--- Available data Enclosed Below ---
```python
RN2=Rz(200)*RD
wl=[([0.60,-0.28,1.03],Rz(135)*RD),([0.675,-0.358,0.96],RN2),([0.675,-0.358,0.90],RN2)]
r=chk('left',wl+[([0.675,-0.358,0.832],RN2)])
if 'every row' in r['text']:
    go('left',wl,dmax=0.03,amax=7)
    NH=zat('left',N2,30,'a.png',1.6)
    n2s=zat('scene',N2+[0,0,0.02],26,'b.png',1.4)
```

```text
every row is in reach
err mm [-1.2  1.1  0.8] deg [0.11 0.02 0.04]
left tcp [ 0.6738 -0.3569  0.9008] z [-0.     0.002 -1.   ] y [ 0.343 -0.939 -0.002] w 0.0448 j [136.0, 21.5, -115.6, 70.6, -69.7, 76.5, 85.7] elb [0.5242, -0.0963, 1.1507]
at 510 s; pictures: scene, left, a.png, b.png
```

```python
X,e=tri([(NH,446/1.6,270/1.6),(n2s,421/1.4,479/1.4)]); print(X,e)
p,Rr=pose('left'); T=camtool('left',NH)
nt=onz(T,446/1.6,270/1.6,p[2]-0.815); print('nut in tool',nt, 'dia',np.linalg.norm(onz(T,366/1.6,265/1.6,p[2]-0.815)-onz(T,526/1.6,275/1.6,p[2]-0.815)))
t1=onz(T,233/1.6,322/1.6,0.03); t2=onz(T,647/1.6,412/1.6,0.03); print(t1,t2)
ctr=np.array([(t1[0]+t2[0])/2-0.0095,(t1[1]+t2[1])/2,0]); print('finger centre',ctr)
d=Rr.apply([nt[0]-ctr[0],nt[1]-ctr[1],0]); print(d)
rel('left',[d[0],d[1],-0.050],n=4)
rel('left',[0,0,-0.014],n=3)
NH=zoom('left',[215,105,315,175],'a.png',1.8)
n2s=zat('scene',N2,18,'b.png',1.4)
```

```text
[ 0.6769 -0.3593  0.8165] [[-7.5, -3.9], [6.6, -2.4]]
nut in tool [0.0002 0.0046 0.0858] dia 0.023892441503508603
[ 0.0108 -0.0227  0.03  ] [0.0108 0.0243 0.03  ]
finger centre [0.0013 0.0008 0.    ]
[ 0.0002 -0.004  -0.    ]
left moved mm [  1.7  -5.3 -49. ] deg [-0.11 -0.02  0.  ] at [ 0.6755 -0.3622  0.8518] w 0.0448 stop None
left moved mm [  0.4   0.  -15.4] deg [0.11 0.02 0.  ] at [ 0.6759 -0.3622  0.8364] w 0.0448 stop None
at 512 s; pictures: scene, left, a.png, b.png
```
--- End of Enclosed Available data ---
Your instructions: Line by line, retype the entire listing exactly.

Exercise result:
```python
RN2=Rz(200)*RD
wl=[([0.60,-0.28,1.03],Rz(135)*RD),([0.675,-0.358,0.96],RN2),([0.675,-0.358,0.90],RN2)]
r=chk('left',wl+[([0.675,-0.358,0.832],RN2)])
if 'every row' in r['text']:
    go('left',wl,dmax=0.03,amax=7)
    NH=zat('left',N2,30,'a.png',1.6)
    n2s=zat('scene',N2+[0,0,0.02],26,'b.png',1.4)
```

```text
every row is in reach
err mm [-1.2  1.1  0.8] deg [0.11 0.02 0.04]
left tcp [ 0.6738 -0.3569  0.9008] z [-0.     0.002 -1.   ] y [ 0.343 -0.939 -0.002] w 0.0448 j [136.0, 21.5, -115.6, 70.6, -69.7, 76.5, 85.7] elb [0.5242, -0.0963, 1.1507]
at 510 s; pictures: scene, left, a.png, b.png
```

```python
X,e=tri([(NH,446/1.6,270/1.6),(n2s,421/1.4,479/1.4)]); print(X,e)
p,Rr=pose('left'); T=camtool('left',NH)
nt=onz(T,446/1.6,270/1.6,p[2]-0.815); print('nut in tool',nt, 'dia',np.linalg.norm(onz(T,366/1.6,265/1.6,p[2]-0.815)-onz(T,526/1.6,275/1.6,p[2]-0.815)))
t1=onz(T,233/1.6,322/1.6,0.03); t2=onz(T,647/1.6,412/1.6,0.03); print(t1,t2)
ctr=np.array([(t1[0]+t2[0])/2-0.0095,(t1[1]+t2[1])/2,0]); print('finger centre',ctr)
d=Rr.apply([nt[0]-ctr[0],nt[1]-ctr[1],0]); print(d)
rel('left',[d[0],d[1],-0.050],n=4)
rel('left',[0,0,-0.014],n=3)
NH=zoom('left',[215,105,315,175],'a.png',1.8)
n2s=zat('scene',N2,18,'b.png',1.4)
```

```text
[ 0.6769 -0.3593  0.8165] [[-7.5, -3.9], [6.6, -2.4]]
nut in tool [0.0002 0.0046 0.0858] dia 0.023892441503508603
[ 0.0108 -0.0227  0.03  ] [0.0108 0.0243 0.03  ]
finger centre [0.0013 0.0008 0.    ]
[ 0.0002 -0.004  -0.    ]
left moved mm [  1.7  -5.3 -49. ] deg [-0.11 -0.02  0.  ] at [ 0.6755 -0.3622  0.8518] w 0.0448 stop None
left moved mm [  0.4   0.  -15.4] deg [0.11 0.02 0.  ] at [ 0.6759 -0.3622  0.8364] w 0.0448 stop None
at 512 s; pictures: scene, left, a.png, b.png
```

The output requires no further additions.